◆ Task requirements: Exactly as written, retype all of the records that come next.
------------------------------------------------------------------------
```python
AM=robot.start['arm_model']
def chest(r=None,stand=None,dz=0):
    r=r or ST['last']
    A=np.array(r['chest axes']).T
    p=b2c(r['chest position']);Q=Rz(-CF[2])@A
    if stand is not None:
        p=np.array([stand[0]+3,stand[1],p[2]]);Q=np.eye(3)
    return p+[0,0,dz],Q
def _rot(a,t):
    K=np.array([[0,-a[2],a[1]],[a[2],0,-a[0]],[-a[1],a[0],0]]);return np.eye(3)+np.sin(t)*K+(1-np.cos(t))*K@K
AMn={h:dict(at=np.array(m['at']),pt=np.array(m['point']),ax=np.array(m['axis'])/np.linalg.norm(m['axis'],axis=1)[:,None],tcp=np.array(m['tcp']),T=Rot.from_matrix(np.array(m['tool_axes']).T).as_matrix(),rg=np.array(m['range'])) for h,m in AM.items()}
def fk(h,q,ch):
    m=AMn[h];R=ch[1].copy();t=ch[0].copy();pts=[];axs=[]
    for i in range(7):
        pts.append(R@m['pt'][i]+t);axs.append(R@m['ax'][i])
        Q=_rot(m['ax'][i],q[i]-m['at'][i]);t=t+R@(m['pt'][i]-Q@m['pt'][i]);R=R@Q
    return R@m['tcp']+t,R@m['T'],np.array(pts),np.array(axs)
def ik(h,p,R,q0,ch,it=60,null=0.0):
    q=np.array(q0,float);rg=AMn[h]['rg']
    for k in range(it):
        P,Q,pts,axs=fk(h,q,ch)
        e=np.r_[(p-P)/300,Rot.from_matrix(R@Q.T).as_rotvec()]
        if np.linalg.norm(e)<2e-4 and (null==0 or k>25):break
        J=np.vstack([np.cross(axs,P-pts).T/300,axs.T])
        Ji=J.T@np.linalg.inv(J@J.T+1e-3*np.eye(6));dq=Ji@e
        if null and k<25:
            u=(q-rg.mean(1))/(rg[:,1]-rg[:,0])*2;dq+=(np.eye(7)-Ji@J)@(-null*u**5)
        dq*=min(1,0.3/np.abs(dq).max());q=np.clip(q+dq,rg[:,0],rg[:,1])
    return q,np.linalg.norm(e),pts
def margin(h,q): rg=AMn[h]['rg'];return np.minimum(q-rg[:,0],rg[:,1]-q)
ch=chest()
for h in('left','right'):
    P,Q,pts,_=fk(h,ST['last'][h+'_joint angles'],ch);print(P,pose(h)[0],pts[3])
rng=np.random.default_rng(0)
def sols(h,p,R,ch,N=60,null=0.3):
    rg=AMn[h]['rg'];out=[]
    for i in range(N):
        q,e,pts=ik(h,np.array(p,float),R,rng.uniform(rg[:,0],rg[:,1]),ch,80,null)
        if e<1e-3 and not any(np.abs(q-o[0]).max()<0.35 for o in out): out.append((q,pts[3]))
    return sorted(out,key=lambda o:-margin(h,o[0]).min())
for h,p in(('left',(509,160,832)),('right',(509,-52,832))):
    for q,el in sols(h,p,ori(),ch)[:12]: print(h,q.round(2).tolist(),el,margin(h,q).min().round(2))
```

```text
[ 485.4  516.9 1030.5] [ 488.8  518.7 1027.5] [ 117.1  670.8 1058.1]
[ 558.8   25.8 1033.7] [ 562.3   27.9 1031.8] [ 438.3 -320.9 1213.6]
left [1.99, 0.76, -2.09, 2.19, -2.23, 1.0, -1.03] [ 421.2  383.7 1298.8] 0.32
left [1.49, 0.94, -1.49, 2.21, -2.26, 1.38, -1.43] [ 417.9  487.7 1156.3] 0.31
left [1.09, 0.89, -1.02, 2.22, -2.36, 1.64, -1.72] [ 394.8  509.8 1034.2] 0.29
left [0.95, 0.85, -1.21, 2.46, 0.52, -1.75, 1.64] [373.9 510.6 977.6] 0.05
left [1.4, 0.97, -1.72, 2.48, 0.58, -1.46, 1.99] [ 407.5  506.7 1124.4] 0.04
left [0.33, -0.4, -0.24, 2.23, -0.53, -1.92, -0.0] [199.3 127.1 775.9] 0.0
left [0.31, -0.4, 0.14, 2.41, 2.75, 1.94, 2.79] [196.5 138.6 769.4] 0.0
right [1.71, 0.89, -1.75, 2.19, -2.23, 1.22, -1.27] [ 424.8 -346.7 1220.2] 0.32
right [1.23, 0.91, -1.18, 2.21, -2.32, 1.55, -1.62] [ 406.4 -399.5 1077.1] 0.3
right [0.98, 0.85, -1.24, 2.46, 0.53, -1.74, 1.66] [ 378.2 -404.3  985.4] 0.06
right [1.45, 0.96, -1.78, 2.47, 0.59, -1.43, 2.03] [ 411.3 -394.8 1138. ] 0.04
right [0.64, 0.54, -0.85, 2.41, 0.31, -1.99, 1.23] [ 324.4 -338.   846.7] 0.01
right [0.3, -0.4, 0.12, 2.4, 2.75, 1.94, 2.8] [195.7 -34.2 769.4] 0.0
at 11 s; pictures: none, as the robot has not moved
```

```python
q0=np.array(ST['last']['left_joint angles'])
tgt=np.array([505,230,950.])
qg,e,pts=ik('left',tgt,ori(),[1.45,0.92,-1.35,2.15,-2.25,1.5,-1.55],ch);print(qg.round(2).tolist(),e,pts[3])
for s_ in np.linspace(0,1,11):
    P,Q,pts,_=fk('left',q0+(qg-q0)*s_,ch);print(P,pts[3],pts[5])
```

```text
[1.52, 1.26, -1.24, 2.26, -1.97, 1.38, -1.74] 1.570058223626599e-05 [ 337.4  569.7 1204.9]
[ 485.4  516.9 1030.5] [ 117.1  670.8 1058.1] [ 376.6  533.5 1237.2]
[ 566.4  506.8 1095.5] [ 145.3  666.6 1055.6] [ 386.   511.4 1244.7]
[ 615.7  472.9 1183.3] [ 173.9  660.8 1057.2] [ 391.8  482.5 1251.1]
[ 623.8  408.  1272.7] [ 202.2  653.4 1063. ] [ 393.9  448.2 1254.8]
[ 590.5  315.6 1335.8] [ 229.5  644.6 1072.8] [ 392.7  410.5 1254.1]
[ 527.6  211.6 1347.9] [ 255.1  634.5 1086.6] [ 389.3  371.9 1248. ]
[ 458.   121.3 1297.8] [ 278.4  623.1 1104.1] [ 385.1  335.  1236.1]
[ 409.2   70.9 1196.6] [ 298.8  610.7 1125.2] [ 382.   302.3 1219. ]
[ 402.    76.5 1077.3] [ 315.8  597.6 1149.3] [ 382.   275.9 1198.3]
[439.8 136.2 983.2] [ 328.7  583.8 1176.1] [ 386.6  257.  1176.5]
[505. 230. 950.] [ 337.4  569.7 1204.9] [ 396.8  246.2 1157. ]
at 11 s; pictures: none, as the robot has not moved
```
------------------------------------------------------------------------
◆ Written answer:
```python
AM=robot.start['arm_model']
def chest(r=None,stand=None,dz=0):
    r=r or ST['last']
    A=np.array(r['chest axes']).T
    p=b2c(r['chest position']);Q=Rz(-CF[2])@A
    if stand is not None:
        p=np.array([stand[0]+3,stand[1],p[2]]);Q=np.eye(3)
    return p+[0,0,dz],Q
def _rot(a,t):
    K=np.array([[0,-a[2],a[1]],[a[2],0,-a[0]],[-a[1],a[0],0]]);return np.eye(3)+np.sin(t)*K+(1-np.cos(t))*K@K
AMn={h:dict(at=np.array(m['at']),pt=np.array(m['point']),ax=np.array(m['axis'])/np.linalg.norm(m['axis'],axis=1)[:,None],tcp=np.array(m['tcp']),T=Rot.from_matrix(np.array(m['tool_axes']).T).as_matrix(),rg=np.array(m['range'])) for h,m in AM.items()}
def fk(h,q,ch):
    m=AMn[h];R=ch[1].copy();t=ch[0].copy();pts=[];axs=[]
    for i in range(7):
        pts.append(R@m['pt'][i]+t);axs.append(R@m['ax'][i])
        Q=_rot(m['ax'][i],q[i]-m['at'][i]);t=t+R@(m['pt'][i]-Q@m['pt'][i]);R=R@Q
    return R@m['tcp']+t,R@m['T'],np.array(pts),np.array(axs)
def ik(h,p,R,q0,ch,it=60,null=0.0):
    q=np.array(q0,float);rg=AMn[h]['rg']
    for k in range(it):
        P,Q,pts,axs=fk(h,q,ch)
        e=np.r_[(p-P)/300,Rot.from_matrix(R@Q.T).as_rotvec()]
        if np.linalg.norm(e)<2e-4 and (null==0 or k>25):break
        J=np.vstack([np.cross(axs,P-pts).T/300,axs.T])
        Ji=J.T@np.linalg.inv(J@J.T+1e-3*np.eye(6));dq=Ji@e
        if null and k<25:
            u=(q-rg.mean(1))/(rg[:,1]-rg[:,0])*2;dq+=(np.eye(7)-Ji@J)@(-null*u**5)
        dq*=min(1,0.3/np.abs(dq).max());q=np.clip(q+dq,rg[:,0],rg[:,1])
    return q,np.linalg.norm(e),pts
def margin(h,q): rg=AMn[h]['rg'];return np.minimum(q-rg[:,0],rg[:,1]-q)
ch=chest()
for h in('left','right'):
    P,Q,pts,_=fk(h,ST['last'][h+'_joint angles'],ch);print(P,pose(h)[0],pts[3])
rng=np.random.default_rng(0)
def sols(h,p,R,ch,N=60,null=0.3):
    rg=AMn[h]['rg'];out=[]
    for i in range(N):
        q,e,pts=ik(h,np.array(p,float),R,rng.uniform(rg[:,0],rg[:,1]),ch,80,null)
        if e<1e-3 and not any(np.abs(q-o[0]).max()<0.35 for o in out): out.append((q,pts[3]))
    return sorted(out,key=lambda o:-margin(h,o[0]).min())
for h,p in(('left',(509,160,832)),('right',(509,-52,832))):
    for q,el in sols(h,p,ori(),ch)[:12]: print(h,q.round(2).tolist(),el,margin(h,q).min().round(2))
```

```text
[ 485.4  516.9 1030.5] [ 488.8  518.7 1027.5] [ 117.1  670.8 1058.1]
[ 558.8   25.8 1033.7] [ 562.3   27.9 1031.8] [ 438.3 -320.9 1213.6]
left [1.99, 0.76, -2.09, 2.19, -2.23, 1.0, -1.03] [ 421.2  383.7 1298.8] 0.32
left [1.49, 0.94, -1.49, 2.21, -2.26, 1.38, -1.43] [ 417.9  487.7 1156.3] 0.31
left [1.09, 0.89, -1.02, 2.22, -2.36, 1.64, -1.72] [ 394.8  509.8 1034.2] 0.29
left [0.95, 0.85, -1.21, 2.46, 0.52, -1.75, 1.64] [373.9 510.6 977.6] 0.05
left [1.4, 0.97, -1.72, 2.48, 0.58, -1.46, 1.99] [ 407.5  506.7 1124.4] 0.04
left [0.33, -0.4, -0.24, 2.23, -0.53, -1.92, -0.0] [199.3 127.1 775.9] 0.0
left [0.31, -0.4, 0.14, 2.41, 2.75, 1.94, 2.79] [196.5 138.6 769.4] 0.0
right [1.71, 0.89, -1.75, 2.19, -2.23, 1.22, -1.27] [ 424.8 -346.7 1220.2] 0.32
right [1.23, 0.91, -1.18, 2.21, -2.32, 1.55, -1.62] [ 406.4 -399.5 1077.1] 0.3
right [0.98, 0.85, -1.24, 2.46, 0.53, -1.74, 1.66] [ 378.2 -404.3  985.4] 0.06
right [1.45, 0.96, -1.78, 2.47, 0.59, -1.43, 2.03] [ 411.3 -394.8 1138. ] 0.04
right [0.64, 0.54, -0.85, 2.41, 0.31, -1.99, 1.23] [ 324.4 -338.   846.7] 0.01
right [0.3, -0.4, 0.12, 2.4, 2.75, 1.94, 2.8] [195.7 -34.2 769.4] 0.0
at 11 s; pictures: none, as the robot has not moved
```

```python
q0=np.array(ST['last']['left_joint angles'])
tgt=np.array([505,230,950.])
qg,e,pts=ik('left',tgt,ori(),[1.45,0.92,-1.35,2.15,-2.25,1.5,-1.55],ch);print(qg.round(2).tolist(),e,pts[3])
for s_ in np.linspace(0,1,11):
    P,Q,pts,_=fk('left',q0+(qg-q0)*s_,ch);print(P,pts[3],pts[5])
```

```text
[1.52, 1.26, -1.24, 2.26, -1.97, 1.38, -1.74] 1.570058223626599e-05 [ 337.4  569.7 1204.9]
[ 485.4  516.9 1030.5] [ 117.1  670.8 1058.1] [ 376.6  533.5 1237.2]
[ 566.4  506.8 1095.5] [ 145.3  666.6 1055.6] [ 386.   511.4 1244.7]
[ 615.7  472.9 1183.3] [ 173.9  660.8 1057.2] [ 391.8  482.5 1251.1]
[ 623.8  408.  1272.7] [ 202.2  653.4 1063. ] [ 393.9  448.2 1254.8]
[ 590.5  315.6 1335.8] [ 229.5  644.6 1072.8] [ 392.7  410.5 1254.1]
[ 527.6  211.6 1347.9] [ 255.1  634.5 1086.6] [ 389.3  371.9 1248. ]
[ 458.   121.3 1297.8] [ 278.4  623.1 1104.1] [ 385.1  335.  1236.1]
[ 409.2   70.9 1196.6] [ 298.8  610.7 1125.2] [ 382.   302.3 1219. ]
[ 402.    76.5 1077.3] [ 315.8  597.6 1149.3] [ 382.   275.9 1198.3]
[439.8 136.2 983.2] [ 328.7  583.8 1176.1] [ 386.6  257.  1176.5]
[505. 230. 950.] [ 337.4  569.7 1204.9] [ 396.8  246.2 1157. ]
at 11 s; pictures: none, as the robot has not moved
```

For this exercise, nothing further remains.